Annualized operating return on average common equity was 18% in the third quarter, which expanded 1500 bps year over year.

Capital Deployment

As of Sep 30, 2023, AXIS Capital had $100 million remaining authorization under the board-authorized share repurchase program for common share repurchases through Dec 31, 2023.

Zacks Rank

AXIS Capital currently carries a Zacks Rank #3 (Hold). You can see the complete list of today’s Zacks #1 Rank (Strong Buy) stocks here.

Performance of Other Insurers

The Travelers Companies (TRV - Free Report) reported third-quarter 2023 core income of $1.95 per share, which missed the Zacks Consensus Estimate by 33.4%. The bottom line decreased 11.4% year over year, primarily attributable to higher catastrophe losses and net unfavorable prior-year reserve development. Travelers’ total revenues increased 14% from the year-ago quarter to $10.6 billion, primarily driven by higher premiums. The top-line figure beat the Zacks Consensus Estimate by 1.3%.

Net written premiums increased 14% year over year to a record $10.4 billion, driven by strong growth across all three segments. The figure was higher than our estimate of $9.4 billion. Travelers witnessed an underwriting gain of $868 million, up 43% year over year, driven by record net earned premiums of $9.7 billion and a consolidated underlying combined ratio, which improved by 90.6%.

The Progressive Corporation’s (PGR - Free Report) third-quarter 2023 earnings per share of $2.09 beat the Zacks Consensus Estimate of $1.71. The bottom line improved more than fourfold year over year. Net premiums written were $15.6 billion in the quarter, which grew 20% from $13 billion a year ago and beat our estimate of $14.2 billion.

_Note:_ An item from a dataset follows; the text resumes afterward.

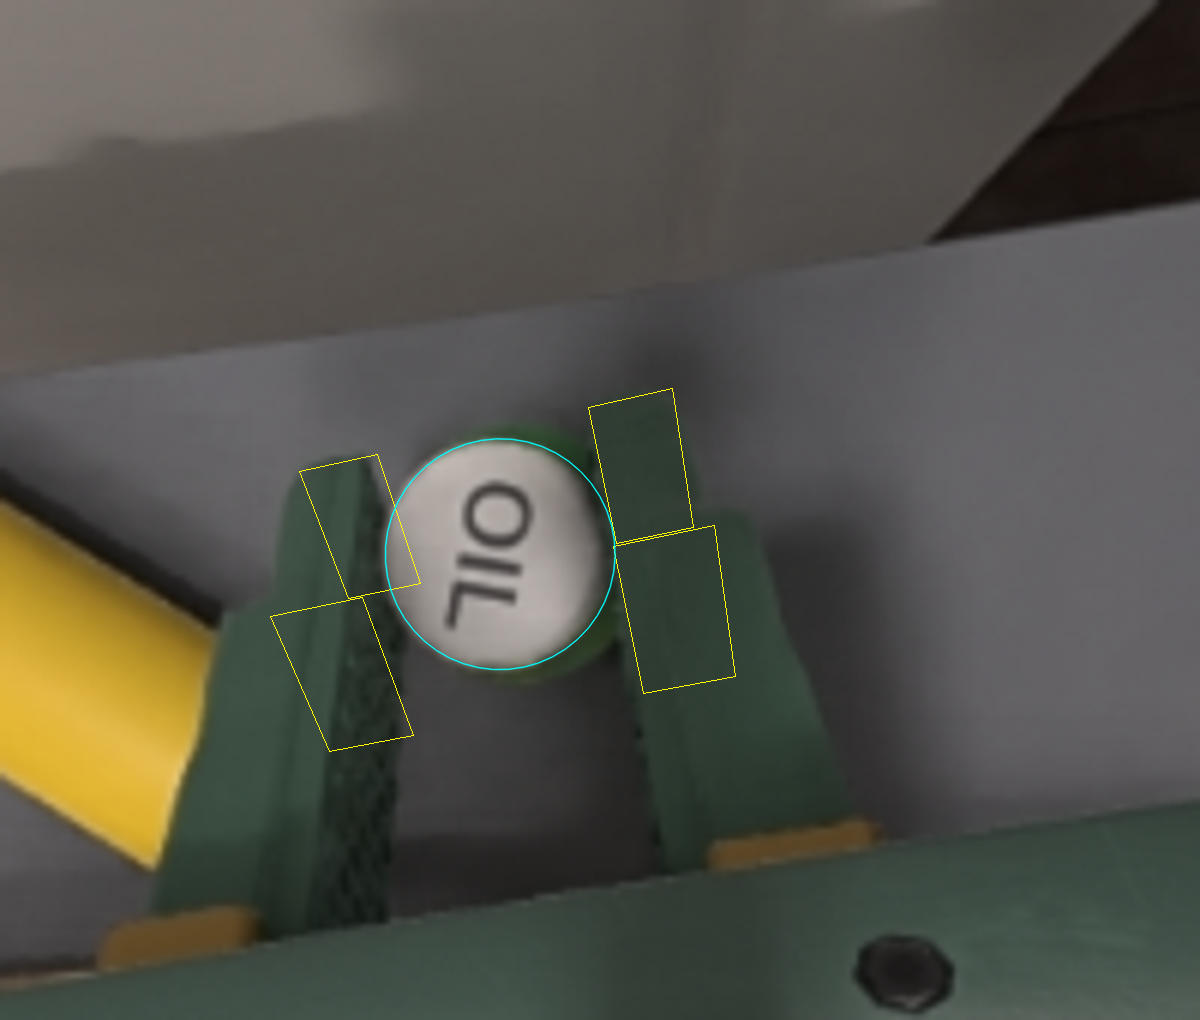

Net premiums earned grew 20% to $14.9 billion, beating our estimate of $13.6 billion and the Zacks Consensus Estimate of $14.8 billion. Net realized losses on securities were $149 million, narrower than a loss of $216.4 million in the year-ago quarter. The combined ratio — the percentage of premiums paid out as claims and expenses — improved 680 bps from the prior-year quarter’s level to 92.4.

RLI Corp. (RLI - Free Report) reported third-quarter 2023 operating earnings of 61 cents per share, beating the Zacks Consensus Estimate by 510%. The bottom line improved 22% from the prior-year quarter. Operating revenues for the reported quarter were $350.4 million, up 12.1% year over year, driven by 9.2% higher net premiums earned and 50.3% higher net investment income. The top line, however, missed the Zacks Consensus Estimate by 7.2%.

Gross premiums written increased 11.3% year over year to $449.3 million. Underwriting income of $4.2 million decreased 52.3%, primarily due to Hawaiian wildfire losses. The combined ratio deteriorated 170 basis points year over year to 98.7. Our estimate was 90.8.